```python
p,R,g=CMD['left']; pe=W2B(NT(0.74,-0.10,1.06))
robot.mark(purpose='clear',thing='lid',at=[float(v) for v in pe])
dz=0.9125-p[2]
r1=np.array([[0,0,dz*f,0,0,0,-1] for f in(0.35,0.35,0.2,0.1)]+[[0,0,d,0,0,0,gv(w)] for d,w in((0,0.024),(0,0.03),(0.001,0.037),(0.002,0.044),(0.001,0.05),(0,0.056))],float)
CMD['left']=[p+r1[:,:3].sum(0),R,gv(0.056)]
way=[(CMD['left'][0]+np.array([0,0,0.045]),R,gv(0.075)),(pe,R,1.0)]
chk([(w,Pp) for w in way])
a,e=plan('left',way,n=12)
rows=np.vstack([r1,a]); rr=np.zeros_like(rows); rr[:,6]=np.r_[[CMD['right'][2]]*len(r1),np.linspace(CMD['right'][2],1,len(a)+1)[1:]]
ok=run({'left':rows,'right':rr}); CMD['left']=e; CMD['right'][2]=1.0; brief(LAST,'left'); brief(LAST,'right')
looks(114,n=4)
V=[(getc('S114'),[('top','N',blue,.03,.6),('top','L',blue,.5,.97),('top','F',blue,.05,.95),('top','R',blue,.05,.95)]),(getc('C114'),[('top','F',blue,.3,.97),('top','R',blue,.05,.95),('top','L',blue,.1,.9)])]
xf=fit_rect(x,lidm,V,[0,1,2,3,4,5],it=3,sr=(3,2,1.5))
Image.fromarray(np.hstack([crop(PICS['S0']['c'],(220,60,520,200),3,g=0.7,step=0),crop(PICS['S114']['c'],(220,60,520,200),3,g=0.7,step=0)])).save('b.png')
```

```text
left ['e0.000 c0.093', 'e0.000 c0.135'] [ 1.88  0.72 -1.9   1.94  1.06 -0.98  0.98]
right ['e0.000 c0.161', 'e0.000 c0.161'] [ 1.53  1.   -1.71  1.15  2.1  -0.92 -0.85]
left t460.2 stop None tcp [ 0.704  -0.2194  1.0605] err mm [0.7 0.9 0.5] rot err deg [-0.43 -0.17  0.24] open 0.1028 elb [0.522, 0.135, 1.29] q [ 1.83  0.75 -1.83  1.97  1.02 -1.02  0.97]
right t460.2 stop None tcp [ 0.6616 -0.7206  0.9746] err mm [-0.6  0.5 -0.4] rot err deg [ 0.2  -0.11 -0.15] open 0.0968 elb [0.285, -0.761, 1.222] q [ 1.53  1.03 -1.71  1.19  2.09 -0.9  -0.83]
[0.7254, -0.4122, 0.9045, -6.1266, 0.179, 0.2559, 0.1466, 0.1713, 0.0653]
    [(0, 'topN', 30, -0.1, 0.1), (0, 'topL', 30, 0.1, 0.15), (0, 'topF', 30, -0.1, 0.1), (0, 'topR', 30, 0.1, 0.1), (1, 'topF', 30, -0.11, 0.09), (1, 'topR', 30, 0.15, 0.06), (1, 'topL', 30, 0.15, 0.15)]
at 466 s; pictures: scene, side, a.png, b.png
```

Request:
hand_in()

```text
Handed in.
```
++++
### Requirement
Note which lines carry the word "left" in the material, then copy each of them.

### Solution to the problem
p,R,g=CMD['left']; pe=W2B(NT(0.74,-0.10,1.06))
CMD['left']=[p+r1[:,:3].sum(0),R,gv(0.056)]
way=[(CMD['left'][0]+np.array([0,0,0.045]),R,gv(0.075)),(pe,R,1.0)]
a,e=plan('left',way,n=12)
ok=run({'left':rows,'right':rr}); CMD['left']=e; CMD['right'][2]=1.0; brief(LAST,'left'); brief(LAST,'right')
left ['e0.000 c0.093', 'e0.000 c0.135'] [ 1.88  0.72 -1.9   1.94  1.06 -0.98  0.98]
left t460.2 stop None tcp [ 0.704  -0.2194  1.0605] err mm [0.7 0.9 0.5] rot err deg [-0.43 -0.17  0.24] open 0.1028 elb [0.522, 0.135, 1.29] q [ 1.83  0.75 -1.83  1.97  1.02 -1.02  0.97]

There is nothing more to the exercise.